Saturday 12 July 2014

Karl Henry: My 20 top fitness tips

You'll be amazed at the difference these simple steps make to your workout regime, writes Karl Henry

Karl Henry outlines the 20 fitness tips that can make a difference

In today's column I want to bring you something a little different, so I thought I would give you 20 simple fitness tips that you can glance at. Print out this page and put it on your fridge, glance at it when you're walking by and you will be amazed at just what a difference they can make.

1 If you have a busy schedule, start your day with an early-morning workout – you are less likely to make excuses when you get it done before something else can get in your way!

2 Do what you love – find a workout that works for you. There are endless routines and methods out there but if you find one that you enjoy then this will ensure you stick at it.

3 Share your goals with others. This is a great way to hold yourself accountable for taking action. It will give you a greater purpose and helps create a support network of family and friends.

4 You cannot out-train a bad diet. There is no point undoing all your hard work and effort by making poor food choices.

5 Kick up the intensity. A lot of people focus on the length of their workout rather than the effort they put in. Half an hour at full intensity can be just as effective as a one-hour workout at moderate pace.

6 Don't think diet, think nutrition. The word 'diet' automatically brings about negative thoughts. Stop reading about the latest fad diet that's out and start thinking nutrient-rich foods – and lots of them!

7 If you want to eat less, chew slowly and put down your knife and fork between mouthfuls. By savouring every bite we eat we can learn to appreciate food and not abuse it.

8 Don't be disheartened if the number on the scales isn't changing after all your hard work. Your body composition will be changing and you will notice your clothes becoming looser, even if your weight remains the same.

9 Keeping a food diary will teach you more than any book. This is a great way to review your food habits and to make small changes to your daily intake.

10 Make small changes. Nothing changes overnight, so take small steps at the outset and build it up.

11 Plan ahead. Preparation is key when it comes to both exercise and nutrition. Have your foods prepared the night before and your workouts scheduled in advance, so you don't make poor food choices when on the go.

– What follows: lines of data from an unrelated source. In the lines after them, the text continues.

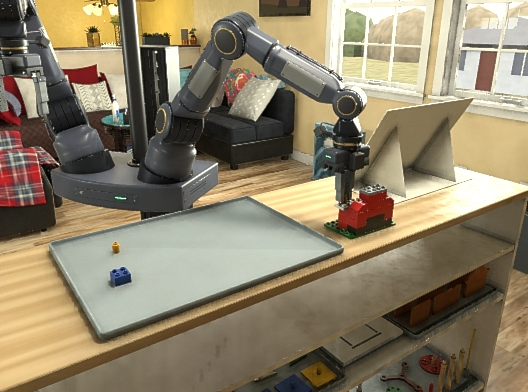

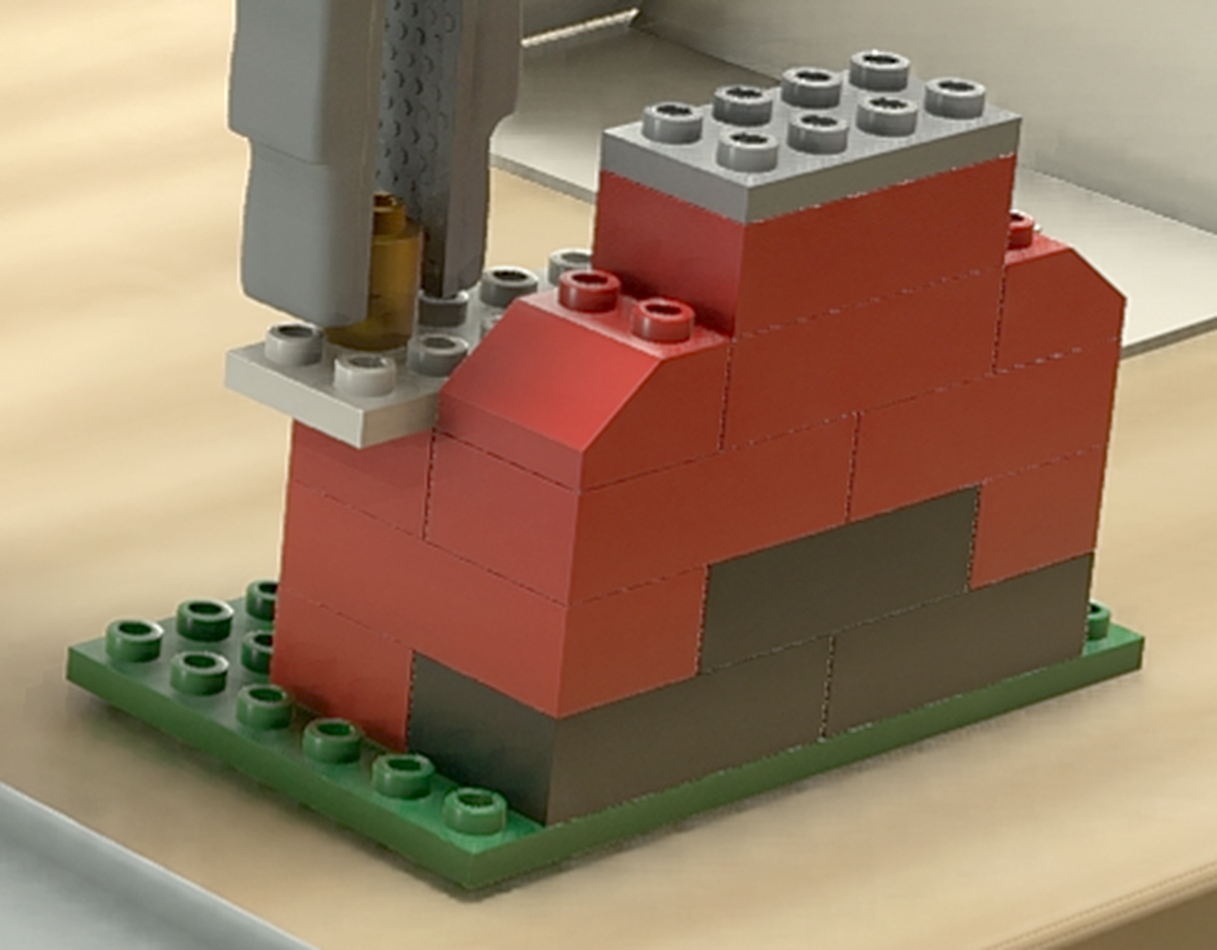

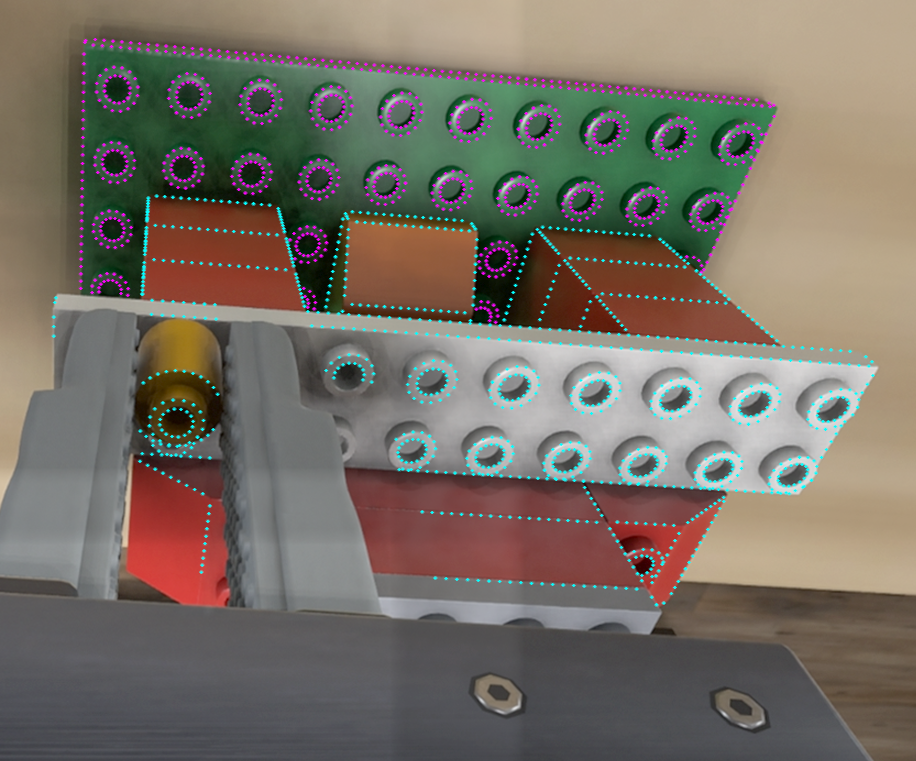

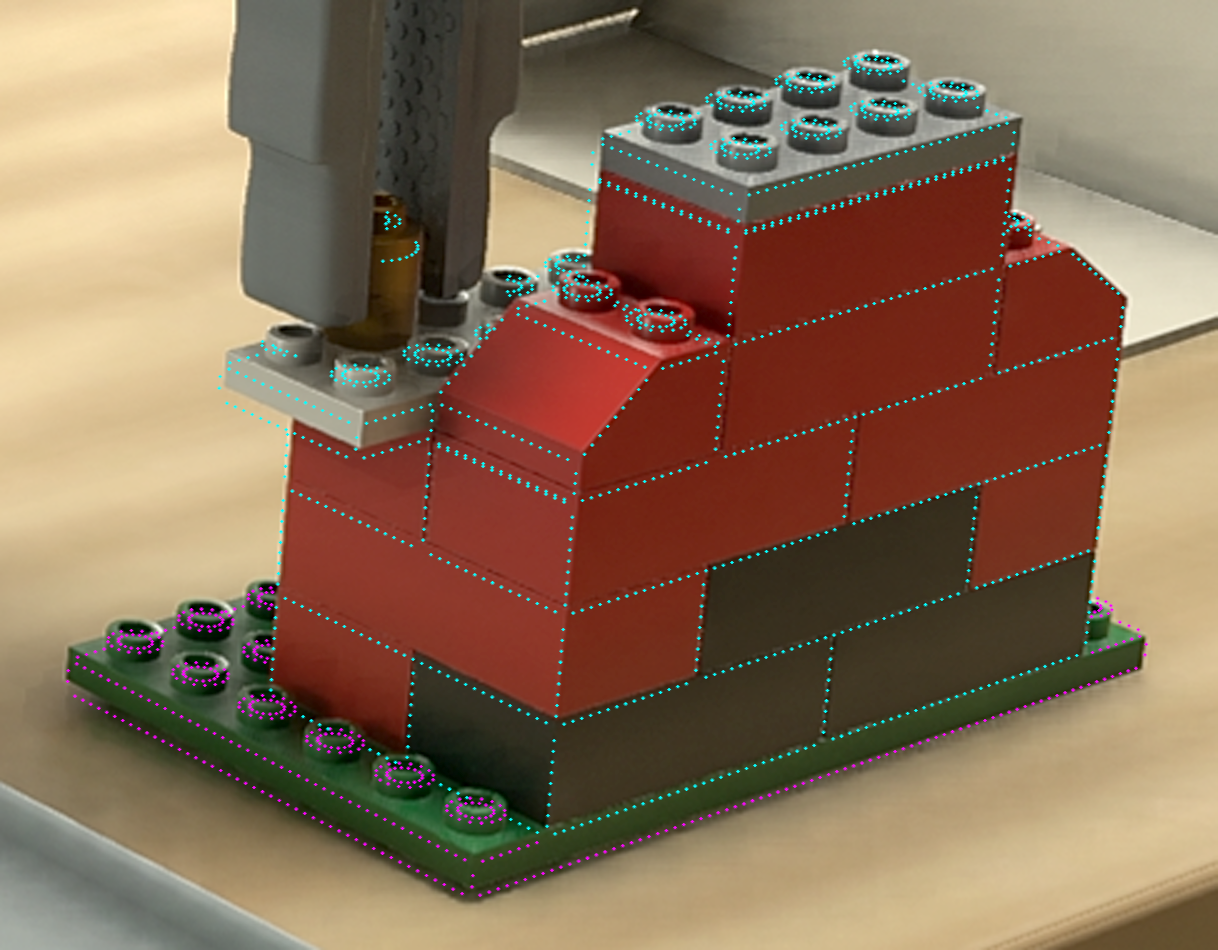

12 Get at least seven hours' sleep every night. Insufficient sleep sends the body hormones into a state of chaos, causing snacking and mood swings throughout the day. Your body needs to rest and reset to function properly, so give it the sleep it needs.

13 Remember it's not our problems that cause us stress, it's avoiding them. Often, the task is not as bad as we anticipated once we get started.

14 Though it may be the last thing you feel like doing when you're tired, exercise, even a brisk walk, can be more effective than a nap or coffee at fighting fatigue.

15 Choose fresh, seasonal and local produce from your butcher or grocer. This will ensure you are getting the best-quality food available while supporting local businesses.

16 Remember to drink water throughout the day. Water speeds up our metabolism, helping us to burn fat while we work.

17 Don't skip breakfast. Breakfast really is the most important meal of the day, it gets the metabolism burning after a night of fasting and gives you the energy to take on the day.

18 Switch to wholegrains. Over time, eating whole grains (brown rice, wholewheat bread, wholegrain pasta) in place of refined grains (white rice, bread and pasta) makes it easier to control weight and lowers the risk of heart disease and diabetes.

19 Oily fish is high in essential omega-3 fats and includes salmon, mackerel, trout, herring, fresh tuna and sardines. Fish is a great source of protein so aim to eat at least two portions a week.

20 Have a treat. People often think of healthy eating as all-or-nothing but in fact the key to maintaining a balanced diet is moderation. So, allow yourself a treat meal once a week.